With the recent explosion in the popularity of NFTs (non-fungible tokens), there has been a corresponding increase in the number of scams and bad actors in space. As with any new and rapidly growing industry, it’s essential to be aware of the risks before you get involved.
This article will review the top 5 red flags to watch out for a while trading NFTs. By being aware of these scams, you avoid getting rugged.
1. Team is not Doxxed
Dox is a internet / crypto-jargon for persons who expose their genuine identity in the crypto world and choose to be recognized by the community.
Every NFT results from a robust and talented team – individuals that care deeply about the project and want it to be the best in the market. It is critical to assess the people behind the product in terms of abilities, expertise, and credentials; if something does not add up, do not engage further.
Of course, there have been successful NFT initiatives with undoxxed teams. You may wish to inquire about the team’s motives for refusing to divulge their identity. Stay away if their answer does not appear to be adequate.
2. Fake Followers and Accounts
There are bots and paid personnel who chat with the community to increase participation and enthusiasm for the project.
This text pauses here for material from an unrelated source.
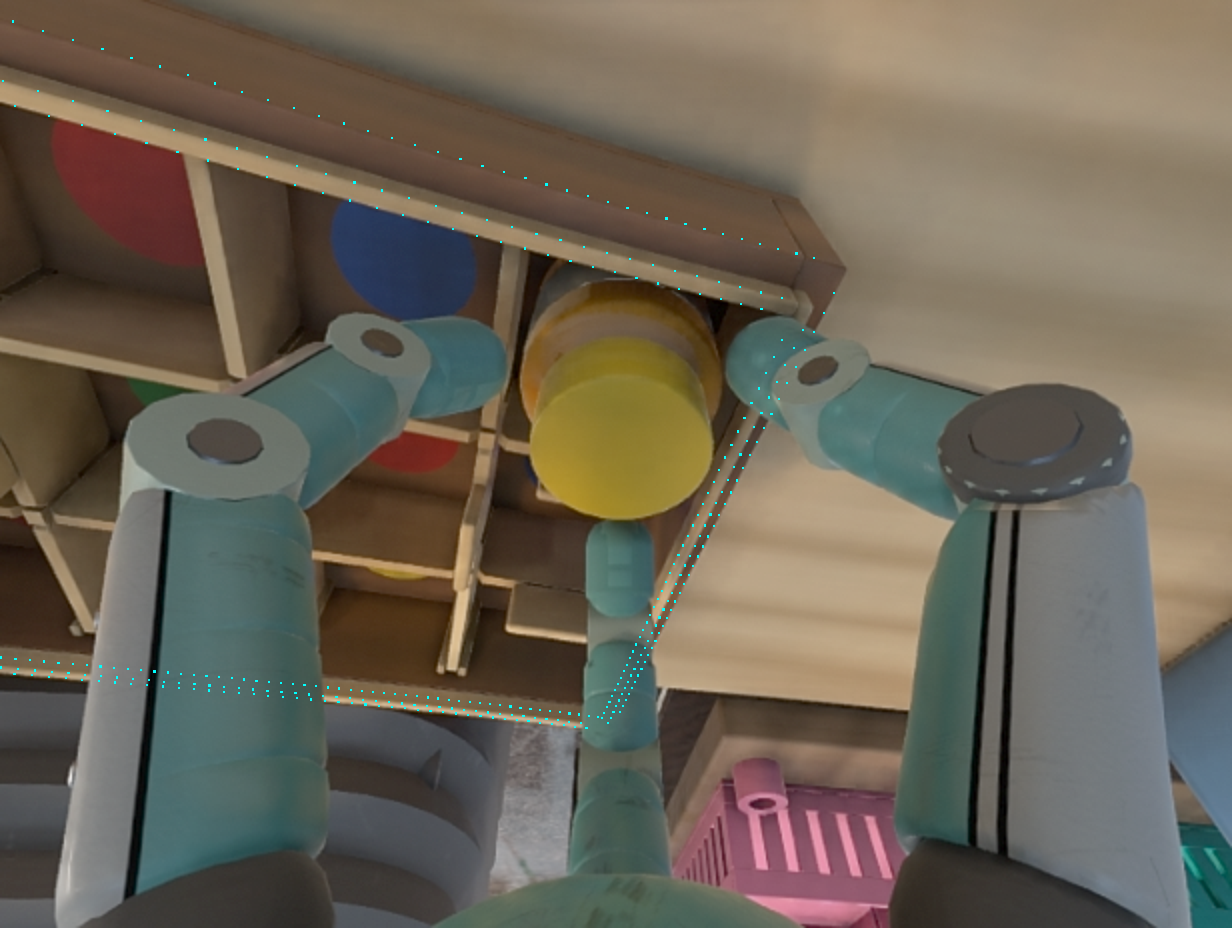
Even if the group is made up of “genuine people,” it is necessary to look through the interactions on posts to determine whether they are actual people or bots. Examine their social media pages and Discord for toxic/fake followers, and compare their online member ratio to the overall member count – any discrepancy should tell you not to invest. It is also critical to observe if at least a few persons are on the NFT social media account; otherwise, this might be a warning indicator.
3. Unrealistic Mint Price
The combination of enthusiasm and fear of missing out (FOMO) results in an exaggerated mint price. Actual community builders begin at a low cost and do not drain the market of all liquidity.
When a project permits its first mint-ers to keep their first NFTs, it not only increases the value of the NFT but also creates loyalty from its supporters through periods when the project may be inactive. During market downturns, projects that mint ridiculously high prices frequently struggle to get backing.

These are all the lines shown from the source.